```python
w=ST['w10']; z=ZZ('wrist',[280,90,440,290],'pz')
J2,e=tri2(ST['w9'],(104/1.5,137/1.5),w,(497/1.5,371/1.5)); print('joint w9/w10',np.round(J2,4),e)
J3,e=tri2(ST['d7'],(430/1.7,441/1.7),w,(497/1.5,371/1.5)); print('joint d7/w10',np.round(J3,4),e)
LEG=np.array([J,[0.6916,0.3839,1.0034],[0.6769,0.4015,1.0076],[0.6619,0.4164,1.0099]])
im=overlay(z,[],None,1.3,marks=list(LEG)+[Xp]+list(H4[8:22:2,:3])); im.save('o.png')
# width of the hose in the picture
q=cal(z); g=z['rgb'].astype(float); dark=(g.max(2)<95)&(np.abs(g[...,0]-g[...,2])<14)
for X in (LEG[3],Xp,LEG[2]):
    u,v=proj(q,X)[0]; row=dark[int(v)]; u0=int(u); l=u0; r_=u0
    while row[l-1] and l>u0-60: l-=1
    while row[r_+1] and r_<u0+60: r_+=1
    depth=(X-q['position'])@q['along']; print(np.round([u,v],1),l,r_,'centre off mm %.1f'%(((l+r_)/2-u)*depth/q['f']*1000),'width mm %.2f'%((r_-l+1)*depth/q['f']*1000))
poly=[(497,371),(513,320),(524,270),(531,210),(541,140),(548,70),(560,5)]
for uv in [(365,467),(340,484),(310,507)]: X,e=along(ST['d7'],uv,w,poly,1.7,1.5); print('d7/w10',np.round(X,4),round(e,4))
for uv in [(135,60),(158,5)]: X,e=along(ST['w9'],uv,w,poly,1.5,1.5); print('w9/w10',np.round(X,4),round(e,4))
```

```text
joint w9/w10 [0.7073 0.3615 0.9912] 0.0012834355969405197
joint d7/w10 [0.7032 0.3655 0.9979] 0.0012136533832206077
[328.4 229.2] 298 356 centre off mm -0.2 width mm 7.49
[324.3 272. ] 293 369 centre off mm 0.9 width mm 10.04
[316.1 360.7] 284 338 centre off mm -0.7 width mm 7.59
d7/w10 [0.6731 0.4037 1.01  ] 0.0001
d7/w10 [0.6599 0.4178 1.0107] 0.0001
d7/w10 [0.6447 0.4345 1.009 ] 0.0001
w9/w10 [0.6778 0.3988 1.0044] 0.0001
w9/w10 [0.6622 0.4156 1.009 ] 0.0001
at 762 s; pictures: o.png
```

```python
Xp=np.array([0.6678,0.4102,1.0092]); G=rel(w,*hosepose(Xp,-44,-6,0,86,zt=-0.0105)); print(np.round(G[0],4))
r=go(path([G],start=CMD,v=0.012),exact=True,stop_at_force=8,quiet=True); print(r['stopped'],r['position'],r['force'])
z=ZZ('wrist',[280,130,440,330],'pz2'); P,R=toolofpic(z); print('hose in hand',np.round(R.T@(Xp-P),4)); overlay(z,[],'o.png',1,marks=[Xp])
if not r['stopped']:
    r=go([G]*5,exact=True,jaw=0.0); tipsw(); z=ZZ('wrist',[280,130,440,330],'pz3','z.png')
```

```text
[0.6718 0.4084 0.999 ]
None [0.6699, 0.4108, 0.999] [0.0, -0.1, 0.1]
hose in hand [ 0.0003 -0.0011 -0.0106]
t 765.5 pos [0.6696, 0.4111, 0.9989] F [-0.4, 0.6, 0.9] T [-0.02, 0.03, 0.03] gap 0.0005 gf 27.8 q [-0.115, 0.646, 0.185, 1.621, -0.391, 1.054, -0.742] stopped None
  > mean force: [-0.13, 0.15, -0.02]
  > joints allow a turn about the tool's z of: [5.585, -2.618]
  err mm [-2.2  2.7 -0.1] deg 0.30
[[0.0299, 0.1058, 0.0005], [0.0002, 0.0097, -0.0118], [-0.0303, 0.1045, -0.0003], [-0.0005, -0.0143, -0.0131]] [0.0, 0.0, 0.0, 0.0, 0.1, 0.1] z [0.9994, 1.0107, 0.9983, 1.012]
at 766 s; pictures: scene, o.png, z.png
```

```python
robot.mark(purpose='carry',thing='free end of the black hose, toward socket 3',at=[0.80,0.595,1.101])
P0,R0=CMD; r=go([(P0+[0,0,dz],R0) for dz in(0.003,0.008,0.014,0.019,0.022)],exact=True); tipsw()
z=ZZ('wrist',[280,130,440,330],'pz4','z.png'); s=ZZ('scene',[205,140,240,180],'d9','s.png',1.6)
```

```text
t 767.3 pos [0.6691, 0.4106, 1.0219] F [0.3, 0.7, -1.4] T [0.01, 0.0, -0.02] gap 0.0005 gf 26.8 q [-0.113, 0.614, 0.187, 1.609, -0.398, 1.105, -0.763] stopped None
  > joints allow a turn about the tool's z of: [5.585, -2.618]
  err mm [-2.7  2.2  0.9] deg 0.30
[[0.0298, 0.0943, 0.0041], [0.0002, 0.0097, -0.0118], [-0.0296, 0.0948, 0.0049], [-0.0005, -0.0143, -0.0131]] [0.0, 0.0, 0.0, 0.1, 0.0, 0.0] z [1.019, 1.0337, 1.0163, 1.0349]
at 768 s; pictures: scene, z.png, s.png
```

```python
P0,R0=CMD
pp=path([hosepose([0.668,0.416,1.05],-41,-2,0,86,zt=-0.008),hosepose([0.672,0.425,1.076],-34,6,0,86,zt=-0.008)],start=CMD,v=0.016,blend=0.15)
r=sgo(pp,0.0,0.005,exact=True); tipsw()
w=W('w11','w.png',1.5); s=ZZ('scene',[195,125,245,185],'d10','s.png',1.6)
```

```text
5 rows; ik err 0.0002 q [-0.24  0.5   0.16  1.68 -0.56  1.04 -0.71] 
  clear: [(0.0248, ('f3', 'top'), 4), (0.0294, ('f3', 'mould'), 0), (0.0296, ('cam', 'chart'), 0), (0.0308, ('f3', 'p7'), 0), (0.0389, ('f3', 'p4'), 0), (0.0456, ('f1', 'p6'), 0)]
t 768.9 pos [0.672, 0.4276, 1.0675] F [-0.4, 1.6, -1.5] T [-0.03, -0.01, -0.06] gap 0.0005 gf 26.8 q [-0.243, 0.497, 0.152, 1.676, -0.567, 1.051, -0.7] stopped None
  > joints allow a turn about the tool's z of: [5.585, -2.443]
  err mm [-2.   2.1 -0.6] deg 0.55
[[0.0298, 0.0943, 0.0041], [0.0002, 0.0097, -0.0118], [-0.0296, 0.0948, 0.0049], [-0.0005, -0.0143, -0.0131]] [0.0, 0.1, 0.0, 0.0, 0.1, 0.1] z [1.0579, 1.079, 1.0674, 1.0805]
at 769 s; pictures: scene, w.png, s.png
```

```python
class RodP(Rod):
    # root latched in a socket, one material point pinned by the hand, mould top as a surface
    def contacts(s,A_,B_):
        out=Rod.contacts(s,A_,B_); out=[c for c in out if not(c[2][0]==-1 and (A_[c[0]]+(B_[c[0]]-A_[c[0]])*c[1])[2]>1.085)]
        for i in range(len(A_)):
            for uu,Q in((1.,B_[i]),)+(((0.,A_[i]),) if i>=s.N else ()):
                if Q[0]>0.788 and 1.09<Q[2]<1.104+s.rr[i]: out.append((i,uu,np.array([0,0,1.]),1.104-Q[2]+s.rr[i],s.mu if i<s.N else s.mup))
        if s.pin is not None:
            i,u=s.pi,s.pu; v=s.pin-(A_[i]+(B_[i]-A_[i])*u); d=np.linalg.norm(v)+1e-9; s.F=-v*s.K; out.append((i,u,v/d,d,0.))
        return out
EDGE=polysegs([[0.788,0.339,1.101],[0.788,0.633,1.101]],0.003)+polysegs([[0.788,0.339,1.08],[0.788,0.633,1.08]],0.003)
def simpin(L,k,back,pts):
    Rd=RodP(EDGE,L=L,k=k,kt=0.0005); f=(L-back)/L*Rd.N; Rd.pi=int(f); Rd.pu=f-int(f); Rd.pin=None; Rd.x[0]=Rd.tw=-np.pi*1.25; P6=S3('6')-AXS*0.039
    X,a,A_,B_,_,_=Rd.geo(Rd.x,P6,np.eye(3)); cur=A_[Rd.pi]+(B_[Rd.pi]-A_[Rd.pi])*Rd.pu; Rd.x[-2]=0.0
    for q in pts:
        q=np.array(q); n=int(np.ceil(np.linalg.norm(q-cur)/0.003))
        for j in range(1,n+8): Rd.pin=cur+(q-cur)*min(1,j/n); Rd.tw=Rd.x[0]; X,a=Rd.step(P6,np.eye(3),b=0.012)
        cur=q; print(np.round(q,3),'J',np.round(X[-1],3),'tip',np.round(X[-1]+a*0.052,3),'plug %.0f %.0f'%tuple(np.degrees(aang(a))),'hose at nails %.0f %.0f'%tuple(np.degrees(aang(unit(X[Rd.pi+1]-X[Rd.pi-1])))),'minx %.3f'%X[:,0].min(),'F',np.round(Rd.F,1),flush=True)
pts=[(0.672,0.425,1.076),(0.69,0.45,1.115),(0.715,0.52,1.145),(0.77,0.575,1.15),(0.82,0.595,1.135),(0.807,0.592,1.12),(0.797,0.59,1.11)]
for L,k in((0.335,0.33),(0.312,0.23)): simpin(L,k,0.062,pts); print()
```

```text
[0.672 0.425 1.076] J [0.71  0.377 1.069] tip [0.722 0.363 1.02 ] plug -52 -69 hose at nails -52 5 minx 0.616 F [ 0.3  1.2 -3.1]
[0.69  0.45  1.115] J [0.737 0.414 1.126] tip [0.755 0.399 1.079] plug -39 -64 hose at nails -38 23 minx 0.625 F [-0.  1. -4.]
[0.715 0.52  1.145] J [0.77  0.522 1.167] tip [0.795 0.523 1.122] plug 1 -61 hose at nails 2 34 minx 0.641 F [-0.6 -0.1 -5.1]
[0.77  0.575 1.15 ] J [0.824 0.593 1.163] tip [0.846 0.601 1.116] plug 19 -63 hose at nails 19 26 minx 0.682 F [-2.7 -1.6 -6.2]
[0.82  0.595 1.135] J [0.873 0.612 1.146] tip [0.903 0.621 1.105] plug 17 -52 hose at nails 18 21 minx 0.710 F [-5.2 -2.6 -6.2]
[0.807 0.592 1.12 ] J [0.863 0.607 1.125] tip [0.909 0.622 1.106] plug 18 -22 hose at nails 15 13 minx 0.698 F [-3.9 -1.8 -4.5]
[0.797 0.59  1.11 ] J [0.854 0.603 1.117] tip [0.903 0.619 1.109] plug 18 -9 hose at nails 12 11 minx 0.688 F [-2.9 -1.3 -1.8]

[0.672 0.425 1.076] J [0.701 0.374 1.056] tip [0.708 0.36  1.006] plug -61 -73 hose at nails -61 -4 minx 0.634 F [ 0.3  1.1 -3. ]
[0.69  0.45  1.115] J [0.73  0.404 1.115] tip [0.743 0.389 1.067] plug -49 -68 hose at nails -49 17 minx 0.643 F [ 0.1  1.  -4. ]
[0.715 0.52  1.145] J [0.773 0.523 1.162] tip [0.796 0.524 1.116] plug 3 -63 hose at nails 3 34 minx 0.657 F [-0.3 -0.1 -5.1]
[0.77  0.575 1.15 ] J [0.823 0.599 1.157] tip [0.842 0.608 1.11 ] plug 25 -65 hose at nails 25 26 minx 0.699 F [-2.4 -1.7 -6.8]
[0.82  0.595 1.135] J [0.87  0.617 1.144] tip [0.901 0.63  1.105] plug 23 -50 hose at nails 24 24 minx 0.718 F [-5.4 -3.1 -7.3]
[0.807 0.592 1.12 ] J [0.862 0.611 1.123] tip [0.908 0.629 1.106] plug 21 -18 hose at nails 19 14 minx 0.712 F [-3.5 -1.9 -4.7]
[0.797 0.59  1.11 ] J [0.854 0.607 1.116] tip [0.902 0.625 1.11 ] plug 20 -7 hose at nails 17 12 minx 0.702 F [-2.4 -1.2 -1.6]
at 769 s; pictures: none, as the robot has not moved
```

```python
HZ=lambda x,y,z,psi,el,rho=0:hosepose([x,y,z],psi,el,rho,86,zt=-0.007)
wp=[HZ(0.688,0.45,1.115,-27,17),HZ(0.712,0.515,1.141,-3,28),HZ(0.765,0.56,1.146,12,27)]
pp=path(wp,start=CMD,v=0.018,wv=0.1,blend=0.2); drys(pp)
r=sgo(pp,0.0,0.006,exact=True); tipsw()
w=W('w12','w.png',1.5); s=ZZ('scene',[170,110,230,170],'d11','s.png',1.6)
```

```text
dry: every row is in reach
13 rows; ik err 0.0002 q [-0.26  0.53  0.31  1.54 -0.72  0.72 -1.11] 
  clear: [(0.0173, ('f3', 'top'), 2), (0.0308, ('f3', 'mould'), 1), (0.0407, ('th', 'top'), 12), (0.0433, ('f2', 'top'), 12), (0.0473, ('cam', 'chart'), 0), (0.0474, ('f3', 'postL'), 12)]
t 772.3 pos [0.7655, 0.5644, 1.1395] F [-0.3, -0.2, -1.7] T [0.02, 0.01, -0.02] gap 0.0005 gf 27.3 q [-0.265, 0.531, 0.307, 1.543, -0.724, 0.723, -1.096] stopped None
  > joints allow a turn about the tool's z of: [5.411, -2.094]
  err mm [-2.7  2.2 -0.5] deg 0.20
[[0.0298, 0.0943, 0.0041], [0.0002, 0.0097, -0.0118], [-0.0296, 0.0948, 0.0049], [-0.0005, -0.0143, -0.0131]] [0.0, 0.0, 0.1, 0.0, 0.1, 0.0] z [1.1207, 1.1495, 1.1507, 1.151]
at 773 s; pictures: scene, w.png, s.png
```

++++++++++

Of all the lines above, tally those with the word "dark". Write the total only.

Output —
2